Ohio’s northeast Ohio restaurant industry presents a complex financial picture in 2025, with significant closures across major metropolitan areas even as new establishments continue opening throughout the state.
Northeast Ohio experienced notable losses in 2024, with multiple northeast Ohio restaurant closures in Cleveland, Lakewood and surrounding areas, though industry experts say the overall number of openings still exceeds closures statewide. John Barker, president and CEO of the Ohio Restaurant & Hospitality Alliance, maintains “the net number of openings is still higher than the closures.”
Rising Costs Drive Closures
The financial pressures facing Ohio’s northeast Ohio restaurants are unprecedented. Food supply costs have increased 25% on average over the past two and a half years, with labor costs rising approximately 22% during the same period. Barker revealed even more dramatic increases: food costs are up about 30% over the last three to four years, labor costs have risen 30%, and credit card processing fees have increased 25-30%.
Cincinnati area northeast Ohio restaurants reported similar challenges, with 16 establishments closing in the first quarter of 2025 alone. Many cited rising costs and lack of business as primary factors, with some specifically noting the impact of the Daniel Carter Beard Bridge closure affecting foot traffic.
Major Restaurant Chains Feel the Squeeze
Major chains are implementing strategic closures, with Dublin-based Wendy’s planning to shutter 140 underperforming U.S. locations before year-end, followed by an additional 100 closures in May 2025. However, the chain also announced plans to open 250-300 new northeast Ohio restaurants to replace outdated locations.
The Melt Bar and Grilled closed all locations after filing for bankruptcy, shuttering sites in Mentor, Akron, Independence, Avon and its original Lakewood location.
Razor-Thin Profit Margins
The financial reality for northeast Ohio restaurant operators is stark. Barker explained that restaurant profit margins typically range from 5-10%, meaning operators keep only about five cents from every dollar earned. “You might mortgage your house, sell your car, put your house on the line,” Barker noted about the investment required to open a northeast Ohio restaurant.

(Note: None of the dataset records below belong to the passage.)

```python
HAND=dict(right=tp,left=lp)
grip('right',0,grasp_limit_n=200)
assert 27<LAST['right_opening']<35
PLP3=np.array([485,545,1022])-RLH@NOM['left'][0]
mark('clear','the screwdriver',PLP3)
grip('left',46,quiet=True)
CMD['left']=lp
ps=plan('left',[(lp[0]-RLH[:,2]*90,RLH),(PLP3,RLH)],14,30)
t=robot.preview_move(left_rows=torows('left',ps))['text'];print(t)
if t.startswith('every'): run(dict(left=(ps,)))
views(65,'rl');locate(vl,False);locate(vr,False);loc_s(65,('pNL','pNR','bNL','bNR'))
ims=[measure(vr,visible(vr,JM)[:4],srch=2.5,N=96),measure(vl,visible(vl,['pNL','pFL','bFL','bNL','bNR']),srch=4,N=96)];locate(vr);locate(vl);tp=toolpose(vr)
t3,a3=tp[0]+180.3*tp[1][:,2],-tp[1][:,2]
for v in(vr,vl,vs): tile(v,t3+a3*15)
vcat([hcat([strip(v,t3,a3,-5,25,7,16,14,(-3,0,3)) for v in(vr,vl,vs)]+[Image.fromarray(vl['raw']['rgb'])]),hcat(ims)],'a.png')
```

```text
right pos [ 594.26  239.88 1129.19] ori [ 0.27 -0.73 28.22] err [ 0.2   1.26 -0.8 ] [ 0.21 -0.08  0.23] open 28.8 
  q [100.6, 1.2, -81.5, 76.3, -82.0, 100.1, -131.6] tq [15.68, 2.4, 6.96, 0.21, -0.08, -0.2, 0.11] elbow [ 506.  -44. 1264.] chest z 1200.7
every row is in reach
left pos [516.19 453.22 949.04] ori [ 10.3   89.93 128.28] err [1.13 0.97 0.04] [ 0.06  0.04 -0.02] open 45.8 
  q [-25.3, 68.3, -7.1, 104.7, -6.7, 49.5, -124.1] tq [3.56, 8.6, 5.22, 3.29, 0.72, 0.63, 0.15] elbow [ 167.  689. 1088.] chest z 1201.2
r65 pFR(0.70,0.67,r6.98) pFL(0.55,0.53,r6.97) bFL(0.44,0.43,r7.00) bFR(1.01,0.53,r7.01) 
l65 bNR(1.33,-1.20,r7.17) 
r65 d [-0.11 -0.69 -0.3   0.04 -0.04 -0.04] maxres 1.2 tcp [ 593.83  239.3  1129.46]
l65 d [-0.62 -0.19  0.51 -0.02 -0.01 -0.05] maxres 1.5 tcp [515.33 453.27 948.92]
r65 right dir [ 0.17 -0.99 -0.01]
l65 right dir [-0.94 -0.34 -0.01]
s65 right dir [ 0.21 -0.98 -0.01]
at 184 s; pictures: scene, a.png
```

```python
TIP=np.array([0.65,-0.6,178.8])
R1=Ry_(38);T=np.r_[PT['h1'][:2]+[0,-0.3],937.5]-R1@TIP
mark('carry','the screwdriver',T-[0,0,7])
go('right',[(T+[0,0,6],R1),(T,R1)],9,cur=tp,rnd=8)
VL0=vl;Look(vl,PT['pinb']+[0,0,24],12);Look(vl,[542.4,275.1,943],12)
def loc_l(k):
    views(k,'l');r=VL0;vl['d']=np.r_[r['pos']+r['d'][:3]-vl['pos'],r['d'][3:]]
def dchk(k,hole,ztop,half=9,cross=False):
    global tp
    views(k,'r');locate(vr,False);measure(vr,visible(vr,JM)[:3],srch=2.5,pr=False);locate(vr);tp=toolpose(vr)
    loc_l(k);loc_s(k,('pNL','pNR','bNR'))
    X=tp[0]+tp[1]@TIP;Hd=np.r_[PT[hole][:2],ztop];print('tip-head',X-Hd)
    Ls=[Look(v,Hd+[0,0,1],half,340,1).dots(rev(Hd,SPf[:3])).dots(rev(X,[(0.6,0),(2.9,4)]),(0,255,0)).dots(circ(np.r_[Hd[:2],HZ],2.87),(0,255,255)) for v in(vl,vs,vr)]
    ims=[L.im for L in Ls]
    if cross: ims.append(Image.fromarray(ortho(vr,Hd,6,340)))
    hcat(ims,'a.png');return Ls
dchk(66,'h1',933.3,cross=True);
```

The situation is further complicated by the need for constant reinvestment in physical facilities, effectively reducing profits below that five-cent margin when equipment fails or renovations are needed.
New Openings Continue
Despite closures, Ohio continues attracting new northeast Ohio restaurant investments. Cleveland has welcomed almost two dozen new northeast Ohio restaurant and bar openings in early 2025, including establishments like CafĂ© Indigo in Shaker Square and Sofia’s Kitchen + Bar in Lakewood. Wayback Burgers is opening a new location in Stow, while Dave’s Cosmic Subs recently opened in Fairview Park.
Central Ohio has seen multiple chain expansions, including new locations for Freddy’s Frozen Custard, Paris Baguette, and Teriyaki Madness. Major brands like Mastro’s northeast Ohio restaurant and Logan’s Roadhouse are planning returns to the Columbus market.
Industry Outlook
Ohio’s northeast Ohio restaurant industry represents the seventh-largest state market, with over 25,000 northeast Ohio restaurants and hospitality locations statewide. The Ohio Restaurant & Hospitality Alliance, which rebranded in 2024 to include bars, breweries, caterers, and hotels beyond traditional northeast Ohio restaurants, now represents 50 craft brewers among its membership.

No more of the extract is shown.